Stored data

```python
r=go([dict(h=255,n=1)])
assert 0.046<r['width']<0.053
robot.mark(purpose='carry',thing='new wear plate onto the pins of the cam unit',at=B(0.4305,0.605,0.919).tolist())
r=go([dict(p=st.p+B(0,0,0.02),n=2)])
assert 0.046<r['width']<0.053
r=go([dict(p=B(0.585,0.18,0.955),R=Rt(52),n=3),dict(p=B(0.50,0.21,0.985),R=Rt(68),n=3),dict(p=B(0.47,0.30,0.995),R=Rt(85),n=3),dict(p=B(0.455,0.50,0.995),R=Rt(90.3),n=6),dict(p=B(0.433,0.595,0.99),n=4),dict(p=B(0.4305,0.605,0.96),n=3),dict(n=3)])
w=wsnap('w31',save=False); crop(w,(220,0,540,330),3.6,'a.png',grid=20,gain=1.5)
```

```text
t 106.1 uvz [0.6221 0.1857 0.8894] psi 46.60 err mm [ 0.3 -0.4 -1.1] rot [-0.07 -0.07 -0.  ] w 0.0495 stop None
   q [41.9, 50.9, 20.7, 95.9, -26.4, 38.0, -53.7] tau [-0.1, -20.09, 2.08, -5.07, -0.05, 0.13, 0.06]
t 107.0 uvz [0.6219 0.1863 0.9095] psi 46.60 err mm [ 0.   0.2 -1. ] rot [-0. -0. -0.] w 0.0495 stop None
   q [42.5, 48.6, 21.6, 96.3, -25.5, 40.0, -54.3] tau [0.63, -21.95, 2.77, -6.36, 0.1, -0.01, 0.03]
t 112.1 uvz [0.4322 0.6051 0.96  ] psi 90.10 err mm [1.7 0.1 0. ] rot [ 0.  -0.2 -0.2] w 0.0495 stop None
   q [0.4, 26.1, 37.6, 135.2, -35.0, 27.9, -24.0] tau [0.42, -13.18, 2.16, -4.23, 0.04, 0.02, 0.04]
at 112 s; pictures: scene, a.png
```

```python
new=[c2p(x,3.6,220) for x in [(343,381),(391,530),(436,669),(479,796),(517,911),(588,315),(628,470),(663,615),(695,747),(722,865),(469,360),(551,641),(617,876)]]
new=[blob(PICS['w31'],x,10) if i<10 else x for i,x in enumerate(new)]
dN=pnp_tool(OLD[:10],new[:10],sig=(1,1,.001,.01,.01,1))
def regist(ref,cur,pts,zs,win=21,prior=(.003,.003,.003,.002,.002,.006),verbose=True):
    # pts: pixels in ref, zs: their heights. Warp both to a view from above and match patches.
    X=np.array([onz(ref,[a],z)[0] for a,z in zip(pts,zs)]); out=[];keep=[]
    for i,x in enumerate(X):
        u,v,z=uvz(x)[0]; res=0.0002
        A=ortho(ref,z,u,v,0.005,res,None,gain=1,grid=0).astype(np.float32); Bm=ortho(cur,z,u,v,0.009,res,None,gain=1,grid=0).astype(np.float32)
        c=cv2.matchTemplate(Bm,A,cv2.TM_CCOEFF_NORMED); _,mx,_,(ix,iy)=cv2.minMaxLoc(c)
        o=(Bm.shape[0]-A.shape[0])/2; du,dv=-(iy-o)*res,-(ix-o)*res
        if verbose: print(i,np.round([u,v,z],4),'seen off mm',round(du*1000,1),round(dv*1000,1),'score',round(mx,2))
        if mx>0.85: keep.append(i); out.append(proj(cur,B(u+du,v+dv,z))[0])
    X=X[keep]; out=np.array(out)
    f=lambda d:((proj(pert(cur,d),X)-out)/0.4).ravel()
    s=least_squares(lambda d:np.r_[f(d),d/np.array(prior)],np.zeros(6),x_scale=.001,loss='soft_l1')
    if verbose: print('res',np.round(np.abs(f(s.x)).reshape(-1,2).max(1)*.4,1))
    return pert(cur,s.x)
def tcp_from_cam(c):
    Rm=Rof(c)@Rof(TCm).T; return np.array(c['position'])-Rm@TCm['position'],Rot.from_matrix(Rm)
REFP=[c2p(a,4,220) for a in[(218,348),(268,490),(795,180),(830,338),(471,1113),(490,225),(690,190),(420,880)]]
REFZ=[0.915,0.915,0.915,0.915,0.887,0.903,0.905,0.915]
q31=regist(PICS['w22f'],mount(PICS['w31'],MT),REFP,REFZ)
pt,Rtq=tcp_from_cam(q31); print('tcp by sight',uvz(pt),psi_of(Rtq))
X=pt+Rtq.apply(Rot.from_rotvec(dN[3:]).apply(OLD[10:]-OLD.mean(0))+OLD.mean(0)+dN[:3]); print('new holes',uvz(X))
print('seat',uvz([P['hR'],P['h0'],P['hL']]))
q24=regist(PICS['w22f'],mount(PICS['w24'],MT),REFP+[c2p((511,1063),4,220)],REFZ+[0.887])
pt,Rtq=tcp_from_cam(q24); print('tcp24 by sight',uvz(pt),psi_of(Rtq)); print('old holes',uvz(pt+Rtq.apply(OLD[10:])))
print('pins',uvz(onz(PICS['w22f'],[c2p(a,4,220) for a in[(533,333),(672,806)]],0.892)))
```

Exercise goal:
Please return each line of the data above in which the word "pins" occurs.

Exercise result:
robot.mark(purpose='carry',thing='new wear plate onto the pins of the cam unit',at=B(0.4305,0.605,0.919).tolist())
print('pins',uvz(onz(PICS['w22f'],[c2p(a,4,220) for a in[(533,333),(672,806)]],0.892)))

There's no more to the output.